Voriger Eintrag Jahresübersicht | IndexseiteNächster Eintrag

[Reisetagebuch Weimar-Jungborn, 9. Juli 1912; Dienstag]

9 Juli (1912) Der Arzt, früherer Officier, geziertes, irrsinnig, weinerlich, burschikos aussehendes Lachen. Geht schwunghaft. Anhänger von Mazdaznan. Ein für den Ernst geschaffenes Gesicht. Glatt rasiert, Lippen zum an einanderpressen. Er tritt aus seinem Ordinationszimmer, man geht an ihm vorüber hinein, "Bitte einzutreten" lacht er einem nach.
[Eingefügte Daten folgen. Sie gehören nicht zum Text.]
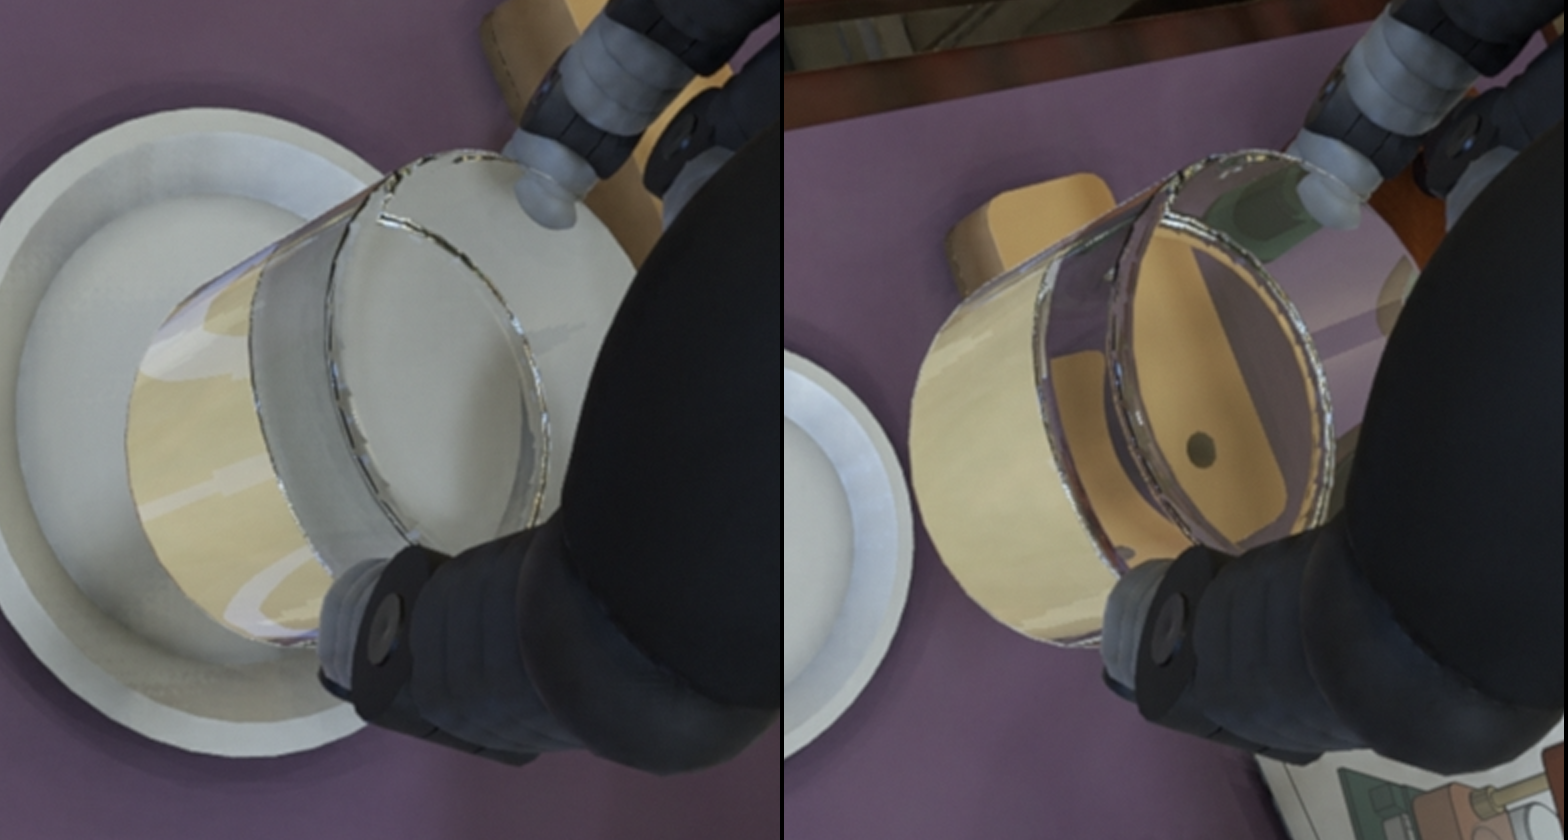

Verbietet mir das Obstessen mit dem Vorbehalt, dass ich ihm nicht folgen muß. Ich bin ein gebildeter Mann, soll seine Vorträge anhören, die auch gedruckt sind, soll die Sache studieren, mir meine Meinung bilden und mich dann danach verhalten. (Aus seinem gestrigen Vortrag: "Wenn man selbst vollständig verkrüppelte Zehen hat, an einer solchen Zehe aber zieht und dabei tief atmet, so kann man sie mit der Zeit gerade machen." Nach einer bestimmten Übung wachsen die Geschlechtsteile. Aus den Verhaltungsmaßregeln: "Luftbäder in der Nacht sind sehr zu empfehlen (ich gleite einfach wenn es mir paßt aus meinem Bett und trete in die Wiese vor meiner Hütte) nur soll man sich dem Mondlicht nicht zu sehr aussetzen, das ist schädlich") Unsere gegenwärtigen Kleider kann man gar nicht waschen!! Heute früh: Waschen, Müllern, gemeinsames Turnen (ich heiße der Mann mit den Schwimmhosen), Singen einiger Choräle, Ballspiel im großen Kreis. 2 schöne schwedische Jungen mit langen Beinen, die so geformt und gespannt sind, dass man nur mit der Zunge richtig an ihnen hinfahren könnte. Koncert einer Militärkapelle aus Goslar. Nachmittag Heu gewendet. Abend mir den Magen so verdorben, dass ich vor Verdruß keinen Schritt machen will. Ein alter Schwede spielt mit einigen kleinen Mädchen Fangen und ist so am Spiel beteiligt, dass er einmal im Laufen ausruft: Wartet, ich werde Euch diese Dardanellen sperren. Meint den Durchgang zwischen 2 Gebüschen. Als ein altes nicht hübsches Kindermädchen vorübergieng: es ist doch etwas, an das man anklopfen könnte (der Rücken im schwarzen weißpunktierten Kleid). Das immerwährende grundlose Bedürfnis, sich anzuvertrauen. Jeden Menschen daraufhin ansehn, ob es bei ihm möglich ist und ob er für sich eine Gelegenheit hat.